|
Post by jason1 on Jun 15, 2006 20:03:47 GMT -5
farther and farther away you run wanting to escape what you dare not become always seeking out new realms to hide ignorant to the fact you carry it inside forever you trade the places and faces forgotten but never erasing disgraces as the tides of time eternally wash you to shore you ponder and stare yet never pass through the door desperately wanting to find someone new terribly afraid it will still be you as you see the dusk drawing near you feel in your bones another tide of fear the feelings and thoughts within still churn hold it there to grow hatred and burn your heart becomes black your mind grows frail turn around again and frantically set sail your ship is at sea your compass lost prepared to pay the ultimate cost farther and farther away you will run needing to escape what you are destined to become
|
|
|
Post by Lady Mage on Jun 15, 2006 21:08:27 GMT -5
I like it! You should put punctuation at the end though, and maybe in the middle.
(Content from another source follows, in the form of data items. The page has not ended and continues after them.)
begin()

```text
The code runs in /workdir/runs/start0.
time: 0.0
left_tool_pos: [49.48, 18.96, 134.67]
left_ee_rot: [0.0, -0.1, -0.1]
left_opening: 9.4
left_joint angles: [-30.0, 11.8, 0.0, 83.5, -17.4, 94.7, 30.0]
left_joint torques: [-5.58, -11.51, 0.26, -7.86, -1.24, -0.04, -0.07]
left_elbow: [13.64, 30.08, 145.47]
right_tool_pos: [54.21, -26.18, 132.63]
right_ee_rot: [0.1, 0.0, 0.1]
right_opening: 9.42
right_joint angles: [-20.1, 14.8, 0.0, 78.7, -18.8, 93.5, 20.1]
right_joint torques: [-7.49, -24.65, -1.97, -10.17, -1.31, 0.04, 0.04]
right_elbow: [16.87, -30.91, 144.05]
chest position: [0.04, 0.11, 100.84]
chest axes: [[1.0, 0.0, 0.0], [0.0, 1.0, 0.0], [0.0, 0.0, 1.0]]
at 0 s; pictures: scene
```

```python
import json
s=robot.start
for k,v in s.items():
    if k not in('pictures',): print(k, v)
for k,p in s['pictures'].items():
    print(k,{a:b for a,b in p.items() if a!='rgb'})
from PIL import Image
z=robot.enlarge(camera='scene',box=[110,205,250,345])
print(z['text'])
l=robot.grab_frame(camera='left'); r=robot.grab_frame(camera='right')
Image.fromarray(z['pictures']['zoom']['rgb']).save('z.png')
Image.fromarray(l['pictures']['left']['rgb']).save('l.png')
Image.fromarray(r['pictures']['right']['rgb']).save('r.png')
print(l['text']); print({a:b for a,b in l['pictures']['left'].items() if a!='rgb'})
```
Congrats, welcome to the site, and keep writing!
mage
|
|
|
Post by Lady Idril on Jun 17, 2006 13:24:50 GMT -5
Wow. That's really good. You're incredibly talented! Welcome to the site. I hope to see more poetry from you, this was great.
Idril
|
|
nightingale
Forum Newbie
"The air of heaven is that which blows between a horses ears." - Arab Proverb
Posts: 12
|
Post by nightingale on Jul 24, 2006 12:06:06 GMT -5
this is really good. it conveyed a lot of emotion and the urgency to get away . i like it a lot!
|
|
|
Post by StoriesThatNeverWere on Mar 3, 2007 15:41:17 GMT -5
*stares speechless*
That was.... beautiful. Oh my, I adored the metaphors! The sea is a wonderful comparison to life and strive.
Favorite line :
Desperately wanting to find someone new Terribly afraid it will still be you
Please keep writing; this was excellent!